No obstante el carácter erróneo de esta segunda razón que dio para explicar el interés de los trabajadores en realizar una revolución socialista, en suprimir la propiedad privada de los medios de producción, y que confirmó de manera definitiva su no verdad con la caída del muro de Berlín, la primera sigue teniendo plena validez.

En efecto, el interés de los trabajadores de liberarse de la obligación permanente de vender su fuerza de trabajo y desempeñarla para obtener el dinero necesario para vivir es válido, así muchos no lo reconozcan como tal en la medida en que aparece como un interés irrealizable y utópico. Y sin lugar a dudas, en parte así es. El paso completo y definitivo del reino de la necesidad de trabajar al reino de la libertad del trabajo, de la obligación coactiva de trabajar, es en gran medida un paso que la humanidad nunca podrá dar. Pero, en cambio, si es perfectamente posible disminuir el tiempo de trabajo y ampliar el tiempo libre de ese trabajo, como lo exigieron por primera a través de huelgas, reprimidas violentamente, los obreros de las fábricas de Chicago hace casi un siglo y medio. Consiguieron reducir la jornada laboral de 10 y 12 horas a 8, manteniendo los mismos ingresos salariales. Y como ahora, que están logrando reducirla de 8 horas a 6 en varios sectores económicos de algunos países del capitalismo avanzado como Francia y Suecia, sin que esa reducción del tiempo de la jornada laboral implique una reducción de sus salarios. Posibilidad que surgió en el pasado, y surge con fuerza hoy precisamente debido al aumento creciente de la productividad del trabajo gracias a la incorporación de nuevos medios tecnológicos en los procesos productivos.   

El aumento del tiempo libre que han logrado estos trabajadores constituye una prueba fehaciente de que este propósito-interés de los trabajadores es posible, y que también es un ejemplo que estimula a los demás a luchar por conseguirlo, cuando las condiciones lo permitan.

Y es que el tiempo libre tiene un gran valor e importancia para la realización humana de la vida de los trabajadores.
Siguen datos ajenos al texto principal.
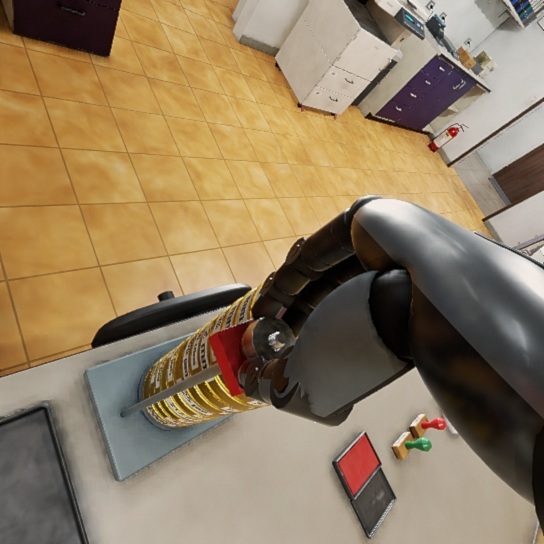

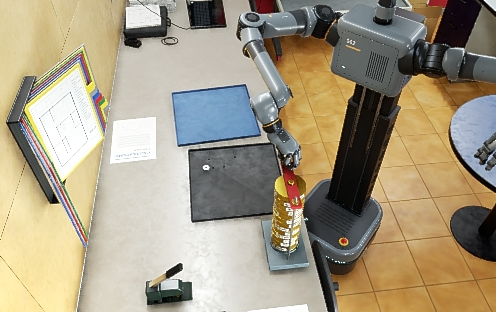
Es el tiempo en que los seres humanos descansan y reponen sus fuerzas vitales, y en el que se integran con sus familias, con sus hijos, parejas, padres etc. Es el tiempo en que juegan o practican actividades lúdicas y deportivas que les dan satisfacción y alegría. Es también, el tiempo en que pueden asistir a reuniones sociales con amigos en las que conversan e intercambian opiniones alrededor de una buena comida y unas copas de vino. Es, además, el tiempo en el que pueden cultivar y enriquecer sus mentes y espíritus leyendo textos literarios o asistiendo a conciertos musicales, a representaciones teatrales, a muestras cinematográficas, a museos y exposiciones de arte, a conferencias, etc. Y, sobre todo, es el tiempo en que pueden emplear sus capacidades creativas pintando, esculpiendo, escribiendo algún relato literario o su propia biografía, participando en una pieza teatral, tomando fotografías o cultivando una huerta o un jardín, etc.  Y es el tiempo en que los trabajadores dejan de lado sus capacidades laborales para emplear en su lugar las demás aptitudes y capacidades que poseen como seres humanos. Al usarlas en libertad, descubren, entonces, que pueden ser no solo actores centrales de sus vidas, sino también sus propios autores.  ¿No es este acaso uno de los intereses, aspiraciones o ideales más propios y profundos de todo ser humano?